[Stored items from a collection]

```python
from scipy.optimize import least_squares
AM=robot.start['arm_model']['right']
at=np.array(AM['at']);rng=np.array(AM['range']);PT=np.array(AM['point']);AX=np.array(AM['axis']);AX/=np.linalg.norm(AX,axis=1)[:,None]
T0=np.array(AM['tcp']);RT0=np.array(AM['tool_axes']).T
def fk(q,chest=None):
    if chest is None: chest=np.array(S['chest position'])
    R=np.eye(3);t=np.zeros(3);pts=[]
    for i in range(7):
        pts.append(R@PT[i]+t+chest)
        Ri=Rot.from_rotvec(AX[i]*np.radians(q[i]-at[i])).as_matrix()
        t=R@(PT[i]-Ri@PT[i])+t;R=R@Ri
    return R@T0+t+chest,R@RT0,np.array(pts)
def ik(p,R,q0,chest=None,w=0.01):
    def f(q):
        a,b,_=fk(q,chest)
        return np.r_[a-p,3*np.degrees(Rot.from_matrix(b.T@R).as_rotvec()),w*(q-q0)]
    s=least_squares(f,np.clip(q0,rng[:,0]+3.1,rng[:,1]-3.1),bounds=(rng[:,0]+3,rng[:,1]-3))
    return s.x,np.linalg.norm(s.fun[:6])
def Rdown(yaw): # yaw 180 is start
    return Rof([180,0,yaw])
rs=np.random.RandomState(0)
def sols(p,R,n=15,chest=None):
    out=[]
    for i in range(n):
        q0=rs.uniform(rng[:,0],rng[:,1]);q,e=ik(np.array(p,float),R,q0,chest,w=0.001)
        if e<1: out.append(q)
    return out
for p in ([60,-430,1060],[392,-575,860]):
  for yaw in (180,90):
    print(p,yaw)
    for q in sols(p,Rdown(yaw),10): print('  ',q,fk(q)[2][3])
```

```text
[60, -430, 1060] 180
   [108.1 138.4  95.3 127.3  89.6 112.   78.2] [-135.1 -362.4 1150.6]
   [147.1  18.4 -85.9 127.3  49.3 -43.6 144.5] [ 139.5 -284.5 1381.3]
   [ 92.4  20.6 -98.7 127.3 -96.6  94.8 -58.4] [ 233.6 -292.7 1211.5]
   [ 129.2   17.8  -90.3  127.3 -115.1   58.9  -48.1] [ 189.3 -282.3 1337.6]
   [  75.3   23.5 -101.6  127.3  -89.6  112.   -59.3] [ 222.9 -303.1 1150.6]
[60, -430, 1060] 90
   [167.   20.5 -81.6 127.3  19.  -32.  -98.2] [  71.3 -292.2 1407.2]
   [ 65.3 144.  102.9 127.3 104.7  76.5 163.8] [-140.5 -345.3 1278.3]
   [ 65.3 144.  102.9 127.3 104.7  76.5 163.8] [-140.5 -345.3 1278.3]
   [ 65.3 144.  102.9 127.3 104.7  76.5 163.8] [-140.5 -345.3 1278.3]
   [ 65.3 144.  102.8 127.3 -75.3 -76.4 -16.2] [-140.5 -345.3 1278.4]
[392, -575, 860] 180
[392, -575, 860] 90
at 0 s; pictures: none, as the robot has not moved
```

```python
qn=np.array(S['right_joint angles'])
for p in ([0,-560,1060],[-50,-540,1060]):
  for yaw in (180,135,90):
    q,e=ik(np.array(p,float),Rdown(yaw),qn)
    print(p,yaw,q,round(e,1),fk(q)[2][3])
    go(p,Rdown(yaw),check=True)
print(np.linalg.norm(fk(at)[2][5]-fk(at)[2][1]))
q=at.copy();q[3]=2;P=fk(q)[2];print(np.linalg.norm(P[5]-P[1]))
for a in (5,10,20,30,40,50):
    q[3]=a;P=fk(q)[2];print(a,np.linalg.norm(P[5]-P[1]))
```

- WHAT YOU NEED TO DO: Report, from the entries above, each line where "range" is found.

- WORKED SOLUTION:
at=np.array(AM['at']);rng=np.array(AM['range']);PT=np.array(AM['point']);AX=np.array(AM['axis']);AX/=np.linalg.norm(AX,axis=1)[:,None]
    for i in range(7):
    for i in range(n):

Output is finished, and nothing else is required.